I recall a long-ago conversation with my former English Department chairperson, where he acknowledged candidly that he decided to remove me as faculty adviser during that fateful 1994 parent meeting in the principal’s office. He intimated that the problems with that cross-country story had motivated him to change the student newspaper’s faculty leadership. My former boss is long retired from YHS and from a subsequent administrative gig at a well-respected Chicago-area educational non-profit. Considering our complicated professional relationship, it’s a tad ironic, I suppose, that this former boss and I have remained friendly over the years. We were more than cordial round-the-corner suburban neighbors for a time, occasionally breaking bread together with our significant others at local eateries, always with abundant laughter, despite the contradictory pressures we had experienced in our previous professional roles.

The principal involved in this story, an administrator whom I liked and respected, eventually moved on from D205 to run the show at a north suburban high school before retiring from a venerable career in public education. Sadly, he passed away in May 2025. I recall the personal note I received from this dedicated educator before he left YHS. In that handwritten note, despite the challenges we shared in the fall of 1994, the principal complimented me on my professional passion and tireless advocacy for students. I still have that note. Unlike other administrators I’ve worked with in my career, this particular educator was a class act.

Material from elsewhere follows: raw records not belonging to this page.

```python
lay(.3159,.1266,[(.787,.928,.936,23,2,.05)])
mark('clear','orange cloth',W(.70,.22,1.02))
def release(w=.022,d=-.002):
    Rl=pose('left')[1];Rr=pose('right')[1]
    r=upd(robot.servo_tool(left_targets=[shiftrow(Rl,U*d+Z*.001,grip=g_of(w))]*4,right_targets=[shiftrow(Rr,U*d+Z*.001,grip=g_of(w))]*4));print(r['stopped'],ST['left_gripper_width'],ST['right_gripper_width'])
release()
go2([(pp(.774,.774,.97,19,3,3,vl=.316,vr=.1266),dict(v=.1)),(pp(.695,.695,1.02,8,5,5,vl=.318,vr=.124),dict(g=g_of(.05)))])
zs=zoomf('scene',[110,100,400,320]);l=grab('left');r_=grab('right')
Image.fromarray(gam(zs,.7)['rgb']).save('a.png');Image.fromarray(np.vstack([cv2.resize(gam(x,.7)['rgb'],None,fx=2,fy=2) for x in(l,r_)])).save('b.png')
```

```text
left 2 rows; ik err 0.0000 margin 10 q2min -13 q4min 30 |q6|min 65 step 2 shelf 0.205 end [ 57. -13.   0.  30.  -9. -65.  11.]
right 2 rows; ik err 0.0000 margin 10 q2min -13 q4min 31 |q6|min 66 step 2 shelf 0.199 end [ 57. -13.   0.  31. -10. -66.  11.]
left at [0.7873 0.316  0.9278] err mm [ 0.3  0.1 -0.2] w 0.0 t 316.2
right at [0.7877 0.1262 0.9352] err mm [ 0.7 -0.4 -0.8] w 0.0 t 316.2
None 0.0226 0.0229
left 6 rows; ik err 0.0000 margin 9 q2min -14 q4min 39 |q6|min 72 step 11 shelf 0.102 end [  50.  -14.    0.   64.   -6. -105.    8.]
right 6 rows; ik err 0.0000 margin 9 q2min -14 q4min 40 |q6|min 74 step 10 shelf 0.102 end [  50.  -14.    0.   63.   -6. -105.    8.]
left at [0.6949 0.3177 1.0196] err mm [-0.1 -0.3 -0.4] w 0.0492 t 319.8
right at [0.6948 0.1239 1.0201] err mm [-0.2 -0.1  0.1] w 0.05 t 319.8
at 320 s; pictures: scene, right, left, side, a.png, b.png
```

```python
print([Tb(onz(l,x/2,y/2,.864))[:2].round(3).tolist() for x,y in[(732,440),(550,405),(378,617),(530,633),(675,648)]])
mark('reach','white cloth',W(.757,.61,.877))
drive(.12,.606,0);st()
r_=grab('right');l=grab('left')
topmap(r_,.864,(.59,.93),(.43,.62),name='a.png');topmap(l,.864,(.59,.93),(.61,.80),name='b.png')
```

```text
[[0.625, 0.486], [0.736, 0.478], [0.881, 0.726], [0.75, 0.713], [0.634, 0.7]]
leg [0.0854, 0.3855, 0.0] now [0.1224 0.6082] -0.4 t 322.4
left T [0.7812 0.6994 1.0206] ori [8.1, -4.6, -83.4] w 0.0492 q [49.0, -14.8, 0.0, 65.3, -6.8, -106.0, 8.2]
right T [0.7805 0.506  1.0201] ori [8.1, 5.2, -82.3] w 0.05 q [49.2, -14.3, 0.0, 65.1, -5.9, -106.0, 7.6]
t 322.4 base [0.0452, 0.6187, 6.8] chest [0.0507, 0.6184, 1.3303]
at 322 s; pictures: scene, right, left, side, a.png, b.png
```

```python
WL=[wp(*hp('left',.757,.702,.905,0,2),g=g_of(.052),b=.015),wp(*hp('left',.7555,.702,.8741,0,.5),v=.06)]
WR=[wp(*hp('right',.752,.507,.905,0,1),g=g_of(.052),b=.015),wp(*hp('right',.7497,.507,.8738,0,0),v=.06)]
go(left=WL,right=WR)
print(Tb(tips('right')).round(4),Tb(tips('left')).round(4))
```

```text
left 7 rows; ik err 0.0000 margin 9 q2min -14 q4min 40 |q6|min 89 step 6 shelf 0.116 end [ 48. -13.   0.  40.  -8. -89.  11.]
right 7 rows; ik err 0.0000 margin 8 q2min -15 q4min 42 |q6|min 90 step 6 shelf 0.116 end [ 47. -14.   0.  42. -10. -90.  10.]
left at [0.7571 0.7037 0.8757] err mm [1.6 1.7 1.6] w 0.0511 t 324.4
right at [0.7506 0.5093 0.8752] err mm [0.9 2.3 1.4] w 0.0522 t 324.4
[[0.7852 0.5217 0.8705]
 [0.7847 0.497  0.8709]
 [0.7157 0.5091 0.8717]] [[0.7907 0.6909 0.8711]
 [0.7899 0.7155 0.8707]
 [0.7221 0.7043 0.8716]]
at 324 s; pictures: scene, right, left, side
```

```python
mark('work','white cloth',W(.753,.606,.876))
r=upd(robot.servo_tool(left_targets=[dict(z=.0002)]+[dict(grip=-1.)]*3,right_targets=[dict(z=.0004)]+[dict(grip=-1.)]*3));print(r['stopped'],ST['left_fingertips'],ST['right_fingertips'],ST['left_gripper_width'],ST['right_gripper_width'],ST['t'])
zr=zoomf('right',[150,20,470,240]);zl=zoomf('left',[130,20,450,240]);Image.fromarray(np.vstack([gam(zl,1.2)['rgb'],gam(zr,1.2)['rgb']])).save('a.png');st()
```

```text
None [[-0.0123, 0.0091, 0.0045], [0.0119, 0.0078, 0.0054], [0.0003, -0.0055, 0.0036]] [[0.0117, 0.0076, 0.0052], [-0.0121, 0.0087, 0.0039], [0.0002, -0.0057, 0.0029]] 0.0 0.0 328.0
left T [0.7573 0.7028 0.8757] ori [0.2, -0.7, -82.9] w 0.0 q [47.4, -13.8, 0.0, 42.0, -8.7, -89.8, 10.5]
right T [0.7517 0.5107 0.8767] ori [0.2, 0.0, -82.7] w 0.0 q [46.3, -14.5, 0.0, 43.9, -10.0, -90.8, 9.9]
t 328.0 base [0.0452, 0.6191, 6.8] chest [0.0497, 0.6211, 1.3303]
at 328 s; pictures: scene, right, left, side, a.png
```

I remain good friends today with the talented English faculty member, now retired, who took over York’s student newspaper in 1995. My colleague inherited a semi-mutinous teenage staff aggrieved that their previous adviser had been summarily fired. Still, my colleague persevered, recruited new staff members each school year, cultivated new loyalties, and continued the tradition of journalism excellence for which York’s student newspaper is recognized.

I’d posit most school administrators lack the knowledge to appreciate the mindset of student journalists seeking editorial truth and inherent controversy. That assumption notwithstanding, I’ll acknowledge that steering the ship of a suburban public high school is, without question, a difficult task, as is supervising a diverse, intellectual cadre of English Department faculty members. Wrangling a student newspaper staff is similarly and uniquely challenging. Equally arduous is the responsibility of parenting a talented high school student athlete, especially in times of self-induced adolescent crisis. All these jobs involve managing a host of contradictory pressures under demanding circumstances effectively. It’s not easy work, and nobody’s perfect.

Those who enjoy delving into landmark 1st Amendment cases should research the Tinker and Hazelwood decisions online. Both cases are fascinating and instructive. When I taught these cases to high school journalism students years ago, I emphasized that understanding one’s civil rights is essential to be a competent scholastic journalist. I added that it’s also one’s civic duty to understand this topic when living in a functioning democracy. Using this empowering knowledge wisely is paramount, I would proclaim, especially if democracy is under attack, as it is today, sadly.

Knowledge is power, my friends, contradictory pressures be damned.